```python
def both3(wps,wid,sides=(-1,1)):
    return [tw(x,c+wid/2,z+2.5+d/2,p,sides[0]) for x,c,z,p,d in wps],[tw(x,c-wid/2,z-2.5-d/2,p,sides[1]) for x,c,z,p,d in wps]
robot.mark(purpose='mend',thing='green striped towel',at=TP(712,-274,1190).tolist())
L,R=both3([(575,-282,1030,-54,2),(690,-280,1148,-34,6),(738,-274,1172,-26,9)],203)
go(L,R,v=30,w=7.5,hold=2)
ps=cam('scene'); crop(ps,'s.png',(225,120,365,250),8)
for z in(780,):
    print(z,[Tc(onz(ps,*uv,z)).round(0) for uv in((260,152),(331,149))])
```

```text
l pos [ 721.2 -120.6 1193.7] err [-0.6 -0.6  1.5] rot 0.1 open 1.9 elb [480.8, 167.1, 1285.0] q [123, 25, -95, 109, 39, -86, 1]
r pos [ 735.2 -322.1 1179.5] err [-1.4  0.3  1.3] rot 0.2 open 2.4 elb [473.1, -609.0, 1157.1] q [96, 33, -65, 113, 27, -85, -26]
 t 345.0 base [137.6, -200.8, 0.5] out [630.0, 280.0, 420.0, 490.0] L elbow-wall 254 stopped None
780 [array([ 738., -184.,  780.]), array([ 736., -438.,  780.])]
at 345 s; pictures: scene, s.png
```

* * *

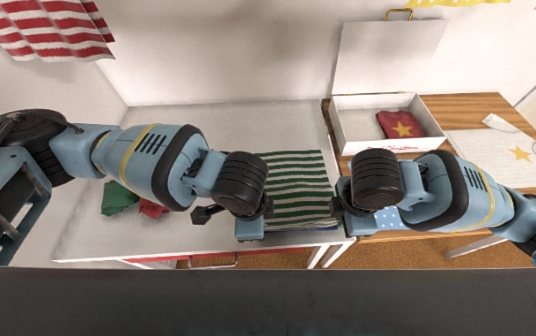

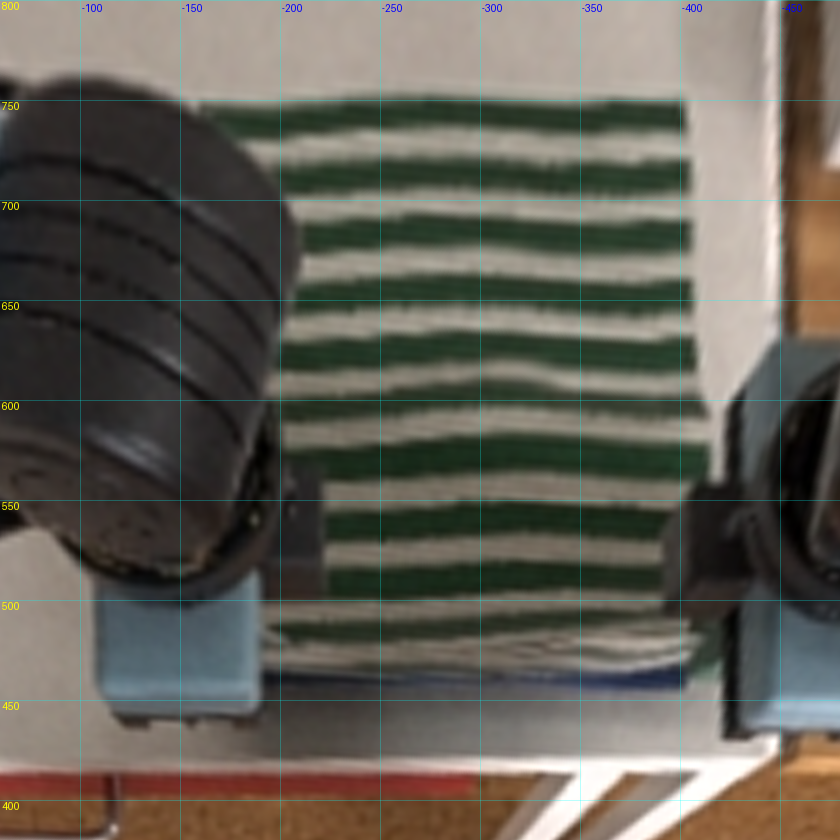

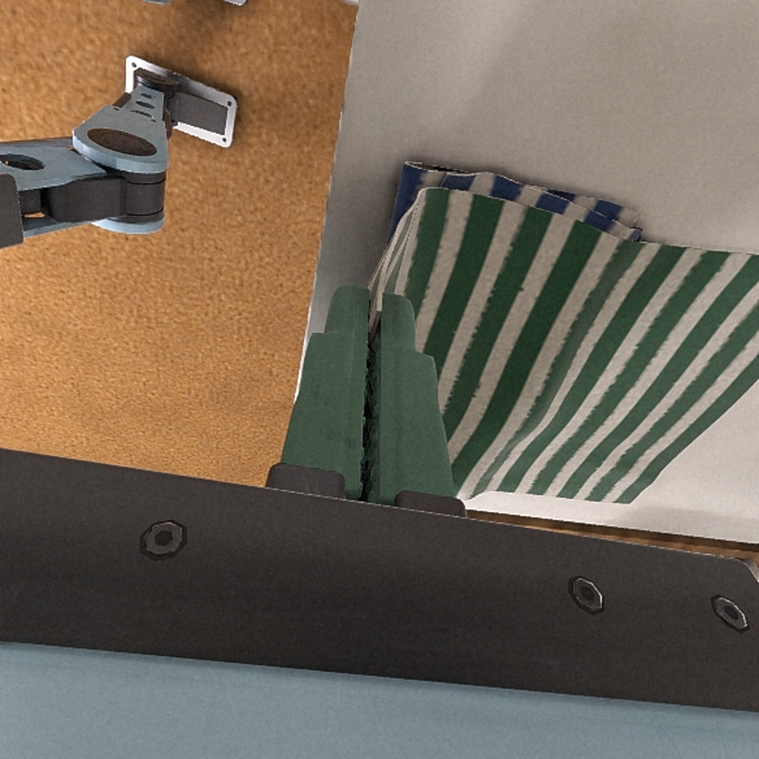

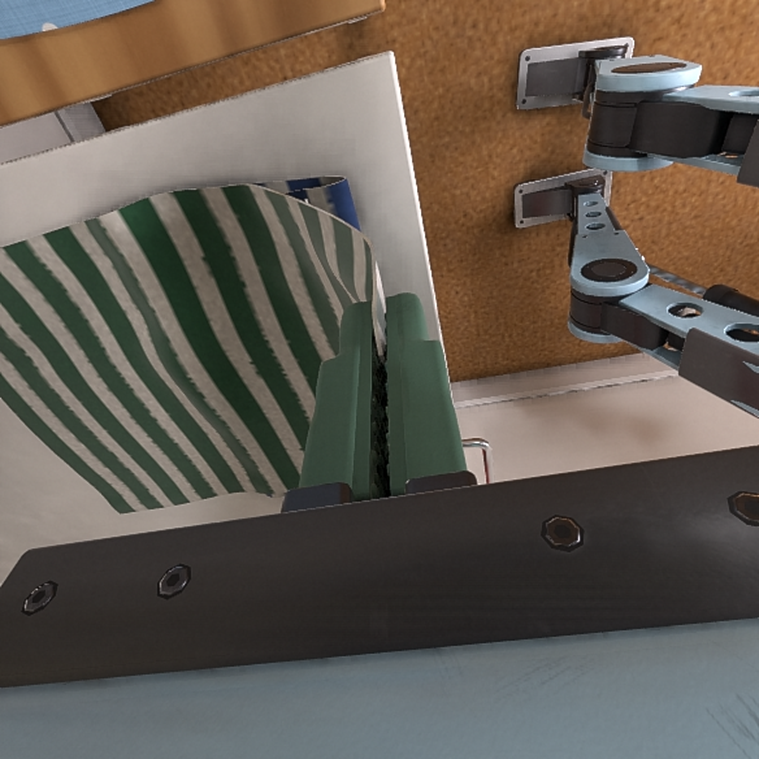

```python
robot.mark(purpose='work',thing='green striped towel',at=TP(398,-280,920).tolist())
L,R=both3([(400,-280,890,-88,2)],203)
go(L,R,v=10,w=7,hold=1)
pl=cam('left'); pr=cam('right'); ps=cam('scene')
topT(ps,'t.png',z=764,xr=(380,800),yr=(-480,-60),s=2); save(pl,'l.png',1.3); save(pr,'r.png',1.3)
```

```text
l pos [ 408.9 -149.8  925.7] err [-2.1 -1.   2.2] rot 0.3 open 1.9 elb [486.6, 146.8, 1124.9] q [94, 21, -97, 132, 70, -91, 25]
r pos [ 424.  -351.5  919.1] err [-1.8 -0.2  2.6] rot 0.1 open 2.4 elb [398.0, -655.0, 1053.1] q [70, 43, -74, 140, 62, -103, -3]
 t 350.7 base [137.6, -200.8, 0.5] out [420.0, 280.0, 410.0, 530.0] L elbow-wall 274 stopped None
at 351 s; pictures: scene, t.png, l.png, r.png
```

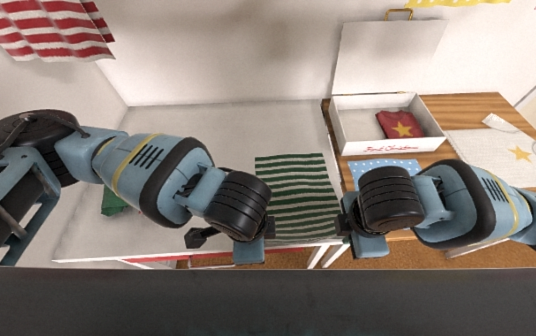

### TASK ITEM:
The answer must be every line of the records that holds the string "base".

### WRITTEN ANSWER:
 t 345.0 base [137.6, -200.8, 0.5] out [630.0, 280.0, 420.0, 490.0] L elbow-wall 254 stopped None
 t 350.7 base [137.6, -200.8, 0.5] out [420.0, 280.0, 410.0, 530.0] L elbow-wall 274 stopped None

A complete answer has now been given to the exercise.